Andou um pouco, se aproximou da mãe e meio reticente como sem saber o que
fazer, sentou na beira da cama e ficou olhando-a com pena. O tio se afastou e
deixou os dois a sós.
O filho não sabia o que dizer, não sabia por onde começar e não sabia
onde terminara a última conversa que teve com ela. As conversas no telefone
eram mero protocolo do qual já sabia de cor o que falar e o que perguntar,
agora não sabia nada. Agora há sangue, há pele, há pessoas, há sentimentos. Não
tinha uma palavra na boca, um gesto, um suspiro, nada! Não era filho dela.

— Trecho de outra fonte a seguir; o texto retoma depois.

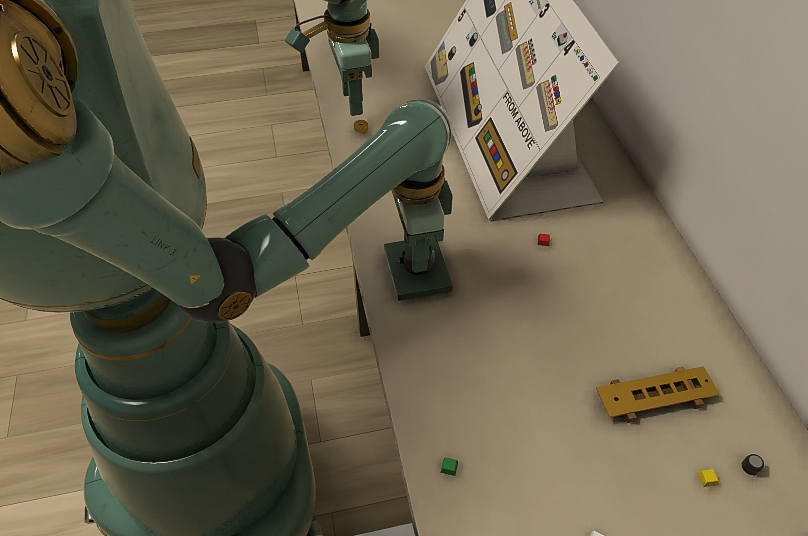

Levantou, beijou a testa da velha mulher e tocou na sua mão. Há quanto tempo
estes gestos foram feitos pela última vez? Ele não sabia responder.

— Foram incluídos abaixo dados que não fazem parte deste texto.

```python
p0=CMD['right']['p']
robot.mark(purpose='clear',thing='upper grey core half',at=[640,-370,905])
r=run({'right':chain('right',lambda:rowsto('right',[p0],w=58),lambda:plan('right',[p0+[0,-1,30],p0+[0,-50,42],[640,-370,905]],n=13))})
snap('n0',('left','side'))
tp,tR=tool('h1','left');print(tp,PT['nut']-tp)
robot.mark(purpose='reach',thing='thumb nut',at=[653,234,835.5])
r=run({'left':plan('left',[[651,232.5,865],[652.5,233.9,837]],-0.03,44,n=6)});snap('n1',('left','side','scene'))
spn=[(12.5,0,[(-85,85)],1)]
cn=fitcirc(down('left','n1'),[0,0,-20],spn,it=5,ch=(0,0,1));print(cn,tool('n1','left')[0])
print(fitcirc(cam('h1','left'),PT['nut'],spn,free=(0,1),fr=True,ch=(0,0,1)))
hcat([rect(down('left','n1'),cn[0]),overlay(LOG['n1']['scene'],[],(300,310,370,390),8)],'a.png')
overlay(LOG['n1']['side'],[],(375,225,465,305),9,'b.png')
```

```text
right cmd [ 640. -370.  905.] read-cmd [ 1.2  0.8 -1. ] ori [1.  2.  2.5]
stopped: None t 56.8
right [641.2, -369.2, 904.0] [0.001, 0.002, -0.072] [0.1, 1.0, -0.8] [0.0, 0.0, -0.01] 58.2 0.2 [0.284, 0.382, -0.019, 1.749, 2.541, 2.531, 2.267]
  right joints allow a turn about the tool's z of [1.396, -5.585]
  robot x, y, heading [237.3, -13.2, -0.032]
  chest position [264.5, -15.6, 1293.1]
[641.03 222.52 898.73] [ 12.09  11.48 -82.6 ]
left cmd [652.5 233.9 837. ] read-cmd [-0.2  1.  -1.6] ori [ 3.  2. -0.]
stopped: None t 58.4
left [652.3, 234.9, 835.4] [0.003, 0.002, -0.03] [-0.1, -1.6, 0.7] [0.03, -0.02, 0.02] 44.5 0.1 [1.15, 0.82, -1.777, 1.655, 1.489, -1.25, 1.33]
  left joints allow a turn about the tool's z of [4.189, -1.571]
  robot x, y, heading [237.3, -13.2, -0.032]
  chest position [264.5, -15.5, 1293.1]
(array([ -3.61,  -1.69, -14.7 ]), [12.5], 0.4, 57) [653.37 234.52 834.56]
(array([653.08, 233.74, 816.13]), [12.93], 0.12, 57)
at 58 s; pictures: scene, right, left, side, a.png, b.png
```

Sentiu que aquela mão fria e macia o aprisiona, não deixa ele retirar a
sua e não quer que ele vá. Teve pena de si.
Mas, mais uma vez ele foi feroz e não teve consideração, respeito e
piedade: arrancou ferozmente a sua mão daquela cadeia e com um olhar de cólera
desafiou sua mãe com um olhar superior. Ficou repetindo para si que ia embora,e
por fim balbuciou, Vou embora. A mãe não respondeu, assim como não respondeu há
20 anos. Da outra vez ela segurou a porta e viu seu filho sumir da sua vista
sem nem olhar para trás. Ela chorou por dentro. Ela morreu por fora.
Desta vez nada via, nada sentia, nada sofria.
Saiu da sala sem lágrimas nos olhos, sem arrependimento e com um sorriso
amarelo no rosto, com uma sensação de dever cumprido. Sua função de filho foi
executada, Agora só preciso voltar quando ela morrer. O tio dormia na cadeira
sem preocupação. Deixou uma quantia de dinheiro no bolso da camisa do seu velho
tio e foi embora sem olhar para trás.
Olhou o raio de sol que iluminava a calçada e seguiu seu caminho para
fora do hospital: sua vida seguia, seu mundo girava, sua vida tinha um destino.